PC Dekstop. Penjualan laptop terus meningkat beberapa tahun ini. Namun harus ada yang jadi korban. Saat penjualan laptop naik 60%, desktop tidak mengalami pertumbuhan. Desktop seperti sudah tidak memiliki potensi di masa depan.



Desktop saat ini masih merupakan perangkat komputer utama untuk tugas berat. Desktop masih digunakan untuk pegawai yang bekerja di depan meja. Namun untuk jenis pekerjaan lain sudah makin banyak yang menggunakan laptop.

Adopsi laptop di perusahaan besar telah meledak karena harganya makin murah. Laptop juga menyediakan mobilitas tinggi, serta produktifitas yang naik. Laptop membuat pegawai bisa bekerja saat di jalanan, termasuk mempermudah bagian sales untuk mendapat order. Laptop juga mengurangi kebutuhan membeli monitor serta peripheral lain secara terpisah.

Menurut survei Gartner, penjualan laptop naik 60% antara 2006 hingga 2008. Sedangkan PC desktop flat di periode yang sama. Toshiba sudah merasakan trend itu sejak 2001, dan memutuskan untuk menghentikan penjualan PC desktop dan fokus menjual produk mobile dan server.

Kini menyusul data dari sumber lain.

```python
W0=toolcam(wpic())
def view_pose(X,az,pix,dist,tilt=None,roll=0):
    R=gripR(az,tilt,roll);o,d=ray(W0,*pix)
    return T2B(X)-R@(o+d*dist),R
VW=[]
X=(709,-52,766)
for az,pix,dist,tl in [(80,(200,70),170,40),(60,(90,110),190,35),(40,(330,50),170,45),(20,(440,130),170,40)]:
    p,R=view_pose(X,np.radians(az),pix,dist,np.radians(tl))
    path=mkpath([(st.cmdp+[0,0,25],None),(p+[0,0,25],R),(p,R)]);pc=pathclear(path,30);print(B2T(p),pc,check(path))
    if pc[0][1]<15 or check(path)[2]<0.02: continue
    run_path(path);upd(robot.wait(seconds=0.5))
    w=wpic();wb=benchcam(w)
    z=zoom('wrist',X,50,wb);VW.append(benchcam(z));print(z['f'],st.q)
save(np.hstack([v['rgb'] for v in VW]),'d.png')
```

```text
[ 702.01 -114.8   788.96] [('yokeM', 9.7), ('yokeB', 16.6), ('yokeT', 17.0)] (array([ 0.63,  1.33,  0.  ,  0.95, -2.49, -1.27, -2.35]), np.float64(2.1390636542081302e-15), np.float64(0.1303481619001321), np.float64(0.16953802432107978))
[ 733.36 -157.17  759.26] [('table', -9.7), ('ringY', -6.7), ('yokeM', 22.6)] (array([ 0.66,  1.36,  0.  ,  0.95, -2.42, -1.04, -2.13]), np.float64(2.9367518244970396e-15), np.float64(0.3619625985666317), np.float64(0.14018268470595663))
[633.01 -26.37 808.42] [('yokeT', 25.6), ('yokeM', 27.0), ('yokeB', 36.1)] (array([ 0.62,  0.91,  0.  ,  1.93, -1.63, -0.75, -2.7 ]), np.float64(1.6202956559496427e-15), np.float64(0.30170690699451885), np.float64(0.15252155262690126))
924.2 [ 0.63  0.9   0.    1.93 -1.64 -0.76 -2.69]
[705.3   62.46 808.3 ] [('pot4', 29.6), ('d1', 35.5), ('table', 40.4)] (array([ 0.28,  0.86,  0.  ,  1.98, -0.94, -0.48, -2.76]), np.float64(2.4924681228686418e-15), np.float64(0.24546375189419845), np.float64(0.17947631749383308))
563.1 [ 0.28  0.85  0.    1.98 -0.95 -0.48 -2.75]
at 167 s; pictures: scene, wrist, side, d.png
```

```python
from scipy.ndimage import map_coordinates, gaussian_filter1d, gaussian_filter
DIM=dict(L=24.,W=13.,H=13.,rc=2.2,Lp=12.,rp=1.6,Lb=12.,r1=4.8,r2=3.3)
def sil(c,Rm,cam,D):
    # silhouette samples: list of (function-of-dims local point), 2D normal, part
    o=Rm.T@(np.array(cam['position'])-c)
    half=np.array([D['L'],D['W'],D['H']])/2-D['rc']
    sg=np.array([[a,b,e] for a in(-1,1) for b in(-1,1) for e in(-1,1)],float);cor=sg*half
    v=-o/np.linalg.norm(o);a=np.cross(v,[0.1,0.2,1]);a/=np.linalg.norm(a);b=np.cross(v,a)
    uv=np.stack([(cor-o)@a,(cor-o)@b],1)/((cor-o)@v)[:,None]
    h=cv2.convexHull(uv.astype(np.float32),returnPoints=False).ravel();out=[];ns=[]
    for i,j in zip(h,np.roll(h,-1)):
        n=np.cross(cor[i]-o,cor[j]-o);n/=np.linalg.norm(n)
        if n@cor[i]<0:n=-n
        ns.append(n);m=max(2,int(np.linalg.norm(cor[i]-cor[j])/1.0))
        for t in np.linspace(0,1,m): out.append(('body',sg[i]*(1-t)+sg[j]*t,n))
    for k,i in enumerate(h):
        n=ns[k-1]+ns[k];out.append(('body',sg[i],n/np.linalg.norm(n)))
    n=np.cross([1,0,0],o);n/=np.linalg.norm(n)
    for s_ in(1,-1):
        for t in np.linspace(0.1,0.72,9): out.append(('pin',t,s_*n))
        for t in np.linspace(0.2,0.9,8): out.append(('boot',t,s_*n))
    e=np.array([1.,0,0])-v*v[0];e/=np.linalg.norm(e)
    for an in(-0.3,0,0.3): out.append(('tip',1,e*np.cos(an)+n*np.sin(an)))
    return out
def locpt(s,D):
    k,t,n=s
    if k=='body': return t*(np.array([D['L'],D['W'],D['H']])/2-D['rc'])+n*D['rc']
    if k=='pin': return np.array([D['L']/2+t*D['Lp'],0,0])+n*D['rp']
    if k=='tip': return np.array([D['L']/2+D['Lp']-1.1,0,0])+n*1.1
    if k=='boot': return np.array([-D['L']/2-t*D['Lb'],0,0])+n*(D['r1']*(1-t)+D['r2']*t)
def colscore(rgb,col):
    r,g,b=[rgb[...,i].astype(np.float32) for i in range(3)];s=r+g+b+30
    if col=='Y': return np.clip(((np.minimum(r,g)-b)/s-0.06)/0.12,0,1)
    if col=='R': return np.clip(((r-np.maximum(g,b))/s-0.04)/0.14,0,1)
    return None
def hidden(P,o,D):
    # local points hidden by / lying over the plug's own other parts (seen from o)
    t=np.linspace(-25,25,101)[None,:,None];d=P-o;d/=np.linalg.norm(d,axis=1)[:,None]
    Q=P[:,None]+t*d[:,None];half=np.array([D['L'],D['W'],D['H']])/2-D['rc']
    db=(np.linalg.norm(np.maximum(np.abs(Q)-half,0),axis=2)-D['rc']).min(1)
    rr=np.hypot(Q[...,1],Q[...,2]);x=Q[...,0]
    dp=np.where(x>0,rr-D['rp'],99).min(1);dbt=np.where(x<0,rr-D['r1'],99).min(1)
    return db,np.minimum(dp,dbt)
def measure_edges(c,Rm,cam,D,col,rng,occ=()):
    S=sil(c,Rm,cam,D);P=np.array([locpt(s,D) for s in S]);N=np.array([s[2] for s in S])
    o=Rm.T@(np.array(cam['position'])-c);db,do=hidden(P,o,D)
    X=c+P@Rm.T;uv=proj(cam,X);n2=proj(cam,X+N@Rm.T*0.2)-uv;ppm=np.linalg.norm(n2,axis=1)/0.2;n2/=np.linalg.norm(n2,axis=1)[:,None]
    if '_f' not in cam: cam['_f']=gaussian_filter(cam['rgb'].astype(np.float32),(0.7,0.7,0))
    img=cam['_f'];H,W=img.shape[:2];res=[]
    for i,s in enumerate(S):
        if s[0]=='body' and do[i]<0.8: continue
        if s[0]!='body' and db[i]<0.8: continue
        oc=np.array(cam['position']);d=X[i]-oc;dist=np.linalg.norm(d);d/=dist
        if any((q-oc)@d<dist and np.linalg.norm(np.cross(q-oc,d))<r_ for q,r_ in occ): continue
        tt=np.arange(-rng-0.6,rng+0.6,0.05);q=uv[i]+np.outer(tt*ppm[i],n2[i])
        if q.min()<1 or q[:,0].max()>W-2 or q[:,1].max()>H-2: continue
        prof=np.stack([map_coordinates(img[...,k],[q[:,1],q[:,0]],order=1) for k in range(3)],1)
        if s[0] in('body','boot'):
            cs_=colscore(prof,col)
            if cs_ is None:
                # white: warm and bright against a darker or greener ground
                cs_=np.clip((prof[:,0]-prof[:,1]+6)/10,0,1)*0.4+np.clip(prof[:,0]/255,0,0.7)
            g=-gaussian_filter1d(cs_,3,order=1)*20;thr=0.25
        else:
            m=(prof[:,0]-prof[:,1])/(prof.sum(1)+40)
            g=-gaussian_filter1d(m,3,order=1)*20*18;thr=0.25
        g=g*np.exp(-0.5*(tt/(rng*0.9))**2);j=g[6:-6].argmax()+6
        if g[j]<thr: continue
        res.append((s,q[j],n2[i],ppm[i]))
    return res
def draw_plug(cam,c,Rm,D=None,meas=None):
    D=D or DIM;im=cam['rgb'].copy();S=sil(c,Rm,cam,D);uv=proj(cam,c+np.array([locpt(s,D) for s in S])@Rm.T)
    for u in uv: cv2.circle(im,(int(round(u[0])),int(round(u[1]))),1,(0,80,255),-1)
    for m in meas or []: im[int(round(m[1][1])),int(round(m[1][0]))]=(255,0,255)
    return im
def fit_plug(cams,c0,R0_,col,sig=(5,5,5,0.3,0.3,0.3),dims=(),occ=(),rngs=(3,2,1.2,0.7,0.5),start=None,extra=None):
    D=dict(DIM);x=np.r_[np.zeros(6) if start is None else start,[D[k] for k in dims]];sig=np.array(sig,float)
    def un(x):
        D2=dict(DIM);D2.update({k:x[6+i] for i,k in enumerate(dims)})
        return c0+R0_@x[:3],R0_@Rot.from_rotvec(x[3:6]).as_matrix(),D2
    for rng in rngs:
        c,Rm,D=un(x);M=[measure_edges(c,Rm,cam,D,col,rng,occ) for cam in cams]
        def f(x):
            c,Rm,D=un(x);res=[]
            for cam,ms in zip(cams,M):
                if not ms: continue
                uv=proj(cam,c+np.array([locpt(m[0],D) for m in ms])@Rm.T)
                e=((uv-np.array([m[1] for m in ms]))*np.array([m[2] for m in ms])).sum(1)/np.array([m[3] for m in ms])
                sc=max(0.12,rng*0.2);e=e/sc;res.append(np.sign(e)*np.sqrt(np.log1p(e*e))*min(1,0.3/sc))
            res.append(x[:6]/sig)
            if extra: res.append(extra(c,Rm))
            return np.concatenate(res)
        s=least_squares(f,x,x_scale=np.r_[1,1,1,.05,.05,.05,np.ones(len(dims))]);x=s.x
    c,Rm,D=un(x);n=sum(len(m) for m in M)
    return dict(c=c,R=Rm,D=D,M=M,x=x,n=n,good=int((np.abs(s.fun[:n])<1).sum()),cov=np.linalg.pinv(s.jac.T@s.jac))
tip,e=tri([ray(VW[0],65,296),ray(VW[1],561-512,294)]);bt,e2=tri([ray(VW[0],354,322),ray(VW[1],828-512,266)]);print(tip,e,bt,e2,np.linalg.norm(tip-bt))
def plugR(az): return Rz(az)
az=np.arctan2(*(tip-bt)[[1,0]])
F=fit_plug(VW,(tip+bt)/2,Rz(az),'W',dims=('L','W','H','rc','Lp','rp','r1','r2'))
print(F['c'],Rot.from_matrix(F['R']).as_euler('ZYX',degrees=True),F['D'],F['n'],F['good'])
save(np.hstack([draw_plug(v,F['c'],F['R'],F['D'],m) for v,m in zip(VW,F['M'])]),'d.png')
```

“Tetapi itu bukan berarti kiamat bagi desktop,” kata George Shiffler, analis di Gartner Dataquest. Menurutnya akan tetap ada pembeli PC desktop utamanya programmer yang membutuhkan komputer berkecepatan tinggi. Selain itu desktop akan tetap menjadi perangkat utama pegawai gugus depan, serta perusahaan yang mengutamakan keamanan data.

"Mengapa harus memberikan laptop pada orang yang bekerja di bagian call center?" kata Shiffler. Pegawai semacam ini tidak butuh laptop yang lebih mahal dan biaya perawatan lebih besar. Padahal pegawai seperti itu bisa dipenuhi dengan PC standar saja.

Selain itu laptop juga sangat rawan jika hilang atau dicuri. Survei Ponemon Institute mendapati, laptop yang hilang atau dicuri menyebabkan kerugian rata-rata hingga Rp 500 juta, dilihat dari harga laptop serta data yang ada di dalamnya. Jumlah laptop yang dijual ke enterprise sudah mendekati PC desktop. Dari 168 juta PC yang dijual di seluruh dunia ke organisasi profesional pada 2008, sekitar 95 juta adalah desktop dan 73 juta laptop. Padahal pada 2006 jaraknya masih jauh, penjualan desktop 94,6 juta sedangkan laptop hanya 47,3 juta.

Sementara desktop yang tidak mudah dipindah-pindah dalam beberapa hal banyak memberikan keuntungan. Perawatan desktop lebih mudah dilakukan misalnya untuk scan virus dari jauh, atau mengedarkan update software. Desktop juga terus tersambung ke jaringan, sehingga lebih mudah dimonitor dari kejauhan. Sebaliknya laptop memiliki kekurangan sulit diawasi karena sering dibawa keluar kantor. Selain itu user seringkali memasang software yang tidak sepenuhnya aman sehingga berpotensi menyebarkan malware.

Penggunaan laptop di rumah sakit juga harus selektif. Jika laptop dicuri, maka data-data penting pasien bisa ikut hilang. Penggantian laptop juga bisa lebih mahal dibandingkan desktop. Karena desktop memiliki jangka waktu pakai lima tahun. Sementara rata-rata laptop hanya tiga tahun. Komponen laptop terutama baterai juga harus lebih sering diganti.